Шурале и шакирд (заметки на полях), несколько слов о творчестве Тукая.

Jun 29, 2011 18:15

Шурале и шакирд.
(заметки на полях)

Рассматривая историко-философские аспекты темы образования татар и башкир на Урале и двигаясь в своих поисках в рамках русскоязычной реальности, я не хотел привлекать творчество татарских и башкирских писателей, а тем более поэтов, полагая, что чувственно-эмоциональная сфера требует рассмотрения произведений в контексте языковой реальности оригинала, что привлечение цитат, переведенных на русский язык, «смажет» эмоциональную окраску, я непременно и вынужденно совру, искажая смысл цитируемого. Но в конце прошлого года Евгений Касимов[1] знакомит меня с небольшой книжкой стихов Равиля Бухараева «Вокруг Тукая», вышедшей в Казани в 1989 году. Стихи написаны на русском языке. Я был приятно удивлен - как просто и прозрачно, трогательно и дерзко. Не Тукай ли заговорил на русском языке? И мне захотелось перечитать Тукая, что же он говорил в своей публицистике, сатире и письмах на тему, интересующую меня.

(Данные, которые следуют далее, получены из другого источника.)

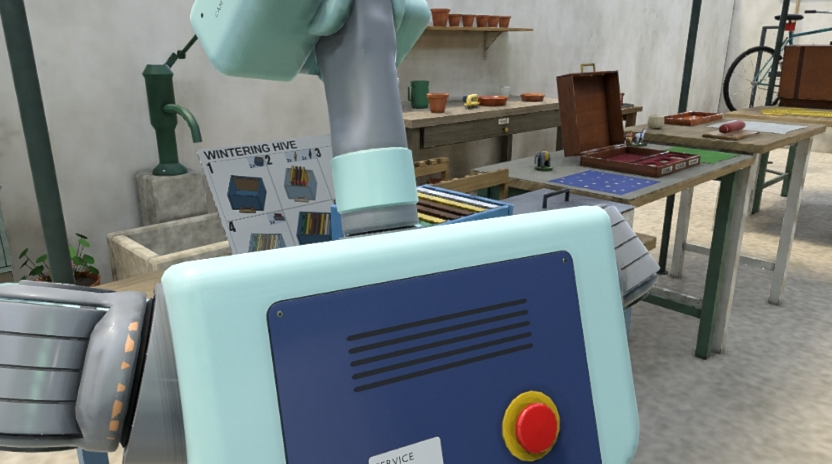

Не утруждая, по привычке, себя излишними рассуждениями, я просто решил сначала выписать некоторые высказывания, имеющие отношения к теме.

«Умерла ли наша нация или она только спит?» (пер.И.Ахунзянова) - 17 апреля 1906. «Фикер»

«При помощи правдивых картин из жизни нации покажем ей, как эти черви и коршуны пожирали ее, ожесточим нацию против них, пусть волосы у нее встанут дыбом, пусть нация растопчет их ногами за свершенные злодеяния и сметет с лица земли; схватив за горло этих воронов, пусть она заставит их изрыгнуть все, что пожрали они раньше; не так ли? (…) Итак, наша нация и не умерла, и не заснула, она только лишилась сознания».[2]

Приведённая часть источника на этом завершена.